Results of the PFS on an existing Mining Lease, and A$20 million of infrastructure from previous owners, confirmed a financially robust operation.
This includes a maiden Ore Reserve in accordance with the JORC Code (2012) for the Mount Carrington Gold First project of 159,000 ounces of gold, resources of 341,000 ounces of gold and 23.2 million ounces of silver.
The Stage One mine includes two gold resources, the Strauss and Kylo deposits, including 188,000 ounces gold (4 million tonnes at 1.4g/t gold).
The following metrics relate to a prefeasibility study that was completed in December 2017.

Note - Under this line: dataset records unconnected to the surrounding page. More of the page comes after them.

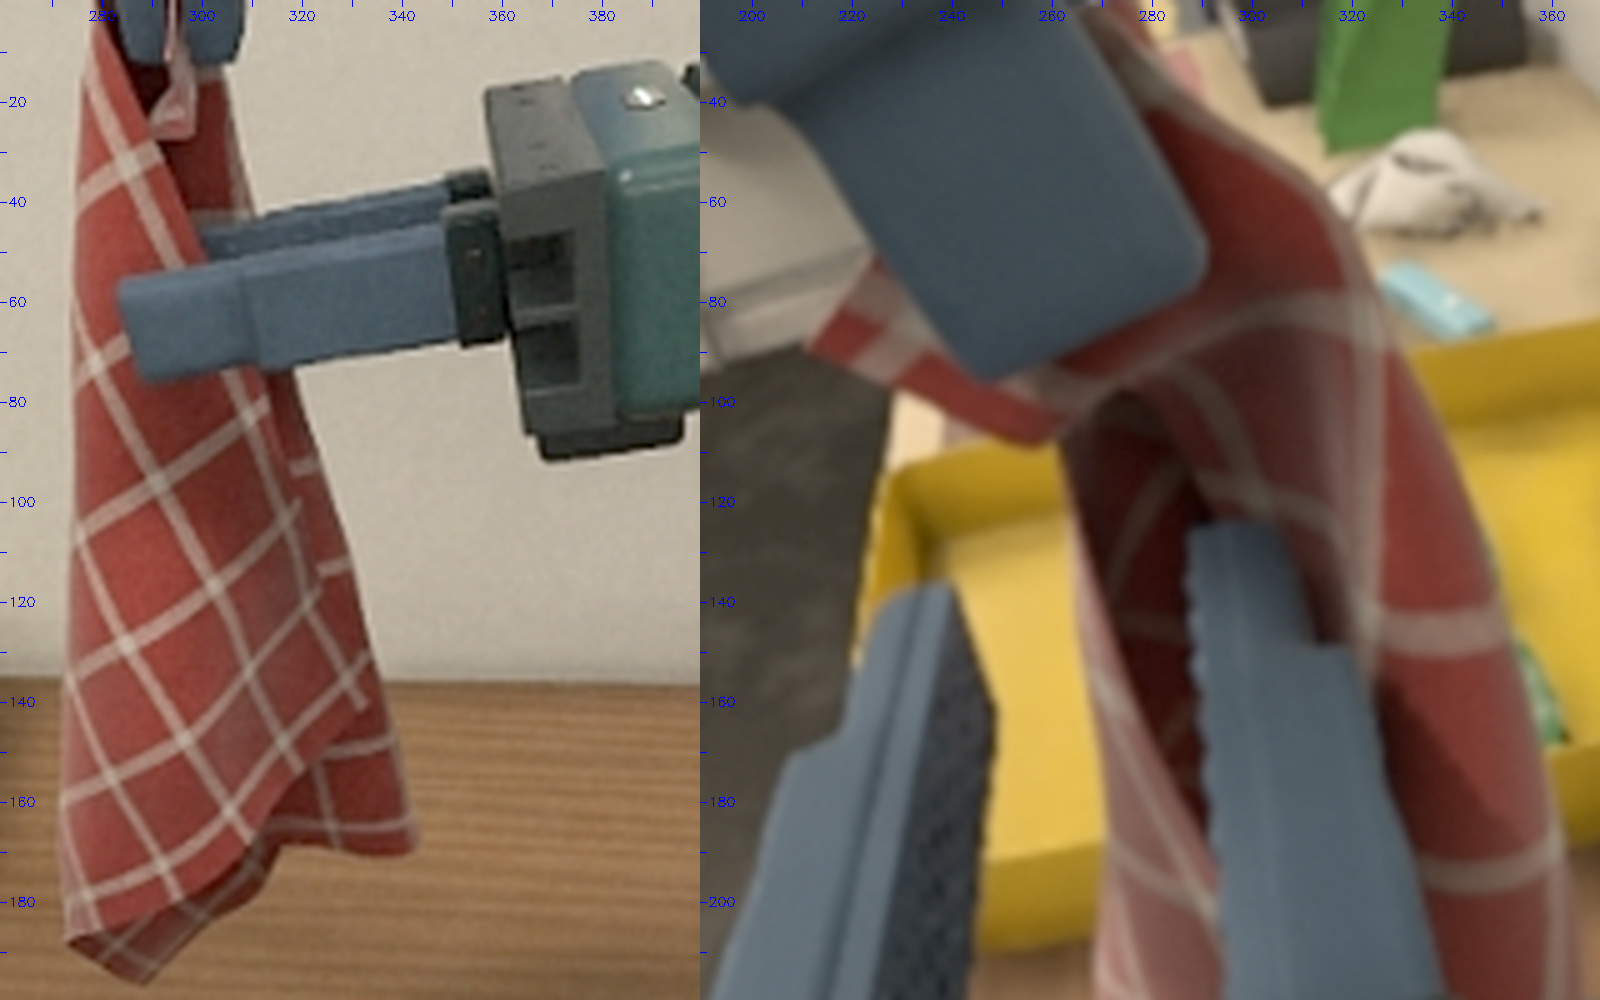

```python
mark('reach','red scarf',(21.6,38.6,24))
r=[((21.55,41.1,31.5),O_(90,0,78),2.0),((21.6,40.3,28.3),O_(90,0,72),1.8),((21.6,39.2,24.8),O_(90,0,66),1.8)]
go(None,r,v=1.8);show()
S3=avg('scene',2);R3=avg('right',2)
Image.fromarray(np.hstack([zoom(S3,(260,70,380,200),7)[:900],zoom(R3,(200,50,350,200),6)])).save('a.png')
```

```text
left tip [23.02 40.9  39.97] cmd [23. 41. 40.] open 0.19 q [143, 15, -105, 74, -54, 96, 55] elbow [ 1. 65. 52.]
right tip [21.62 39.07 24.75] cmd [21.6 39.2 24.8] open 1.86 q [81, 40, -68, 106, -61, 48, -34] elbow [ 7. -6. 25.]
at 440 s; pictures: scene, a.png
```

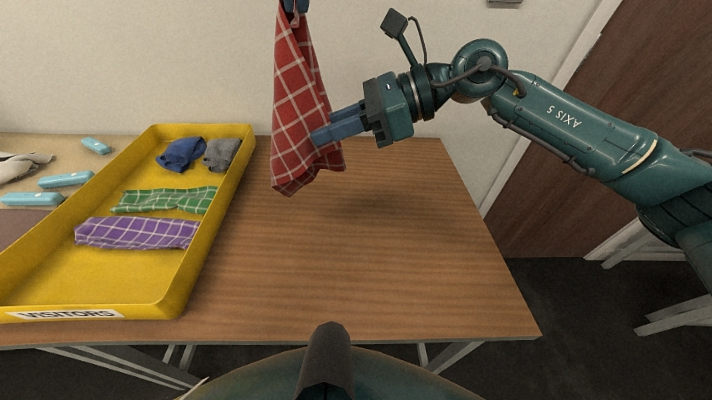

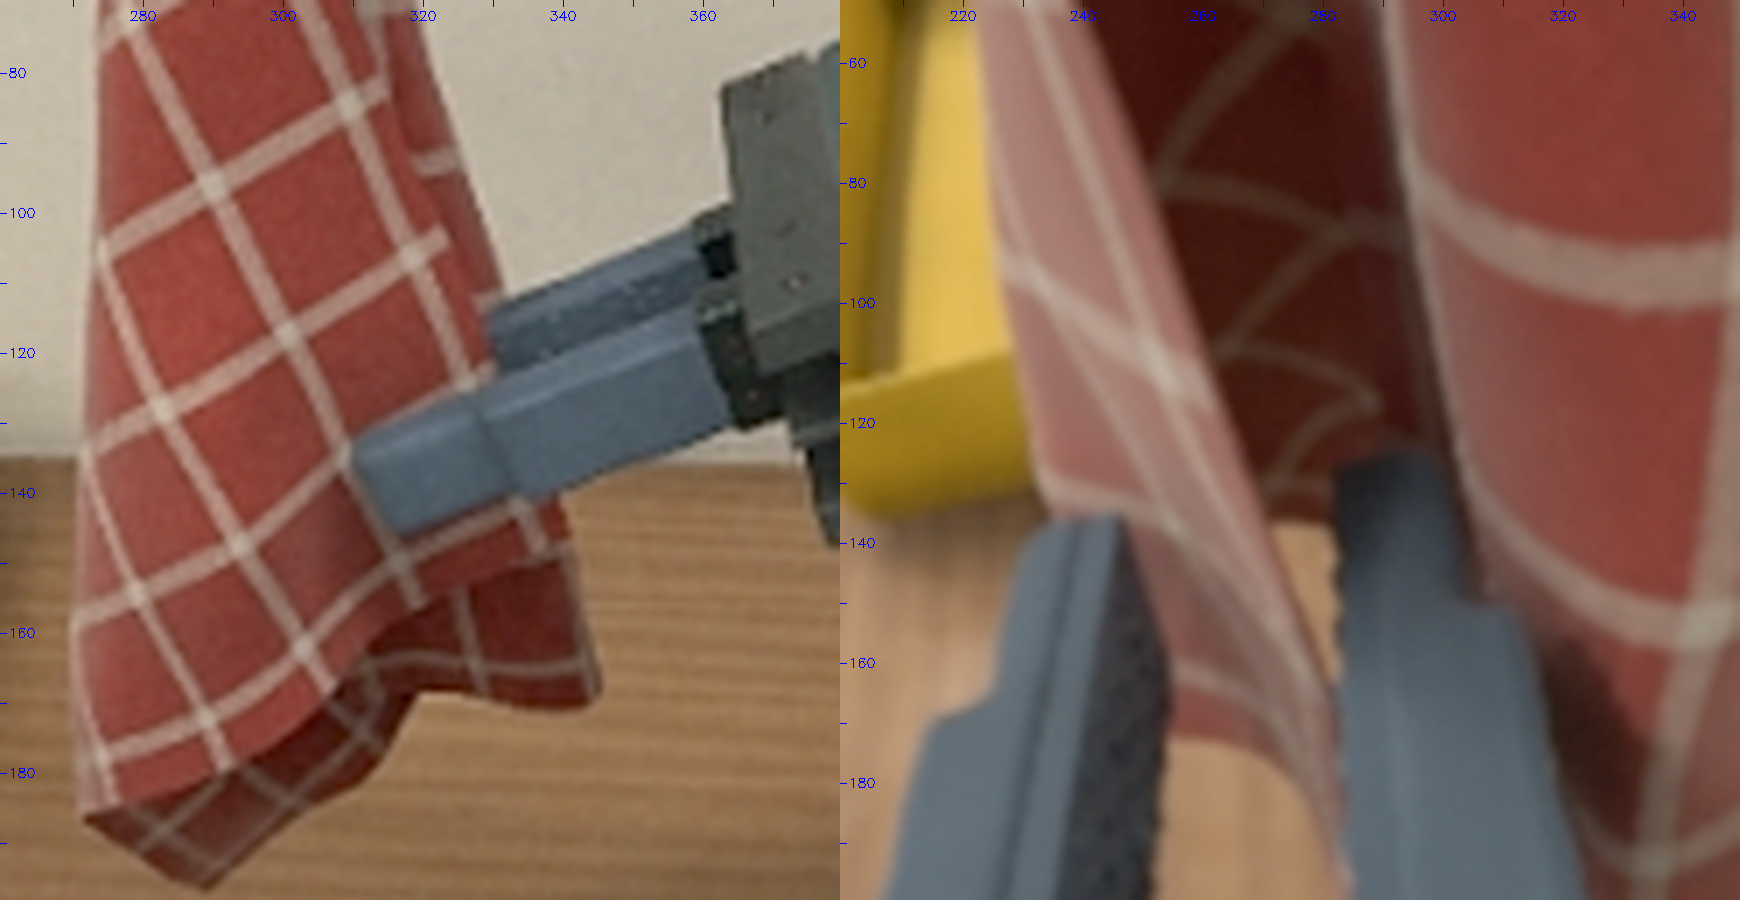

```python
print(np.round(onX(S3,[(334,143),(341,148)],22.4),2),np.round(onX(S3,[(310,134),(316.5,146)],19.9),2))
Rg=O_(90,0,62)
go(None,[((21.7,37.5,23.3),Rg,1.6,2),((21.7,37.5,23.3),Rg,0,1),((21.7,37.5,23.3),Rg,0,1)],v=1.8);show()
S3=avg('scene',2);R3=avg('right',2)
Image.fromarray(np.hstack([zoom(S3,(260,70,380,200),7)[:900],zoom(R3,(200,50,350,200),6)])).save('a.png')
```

Gold up, dollar down improves metrics
As illustrated above, the return on investment and free cash generation increase exponentially for every $100 increase in the gold price.
For example, free cash flow increases approximately three-fold from $36.7 million to $110.3 million when comparing an Australian dollar gold price of $1700 to $2200.
Similarly, the payback period on investment falls dramatically.
When management crunched the numbers in November the Australian dollar gold price was hovering in the vicinity of $2100 per ounce.
At that stage the Australian dollar was fetching approximately US$0.68, but it has since slumped to around US$0.655.
Meanwhile, the gold price has increased by about US$200 per ounce since November, and it is now hovering in the vicinity of US$1640 per ounce.
This implies an Australian dollar gold price of $2540 per ounce, representing a leap of 20% since November.
It is worth noting that the mine life could be increased by another 2 to 3 years if some of the JORC silver resources were included.
This has become increasingly viable with the Australian dollar silver price up from about $24.80 per ounce in November to $27.33 per ounce.
Drilling out the two remaining JORC inferred gold resources and the six nearby identified gold prospects also has the potential to considerably grow the resource, adding mine life and improved returns on capital invested.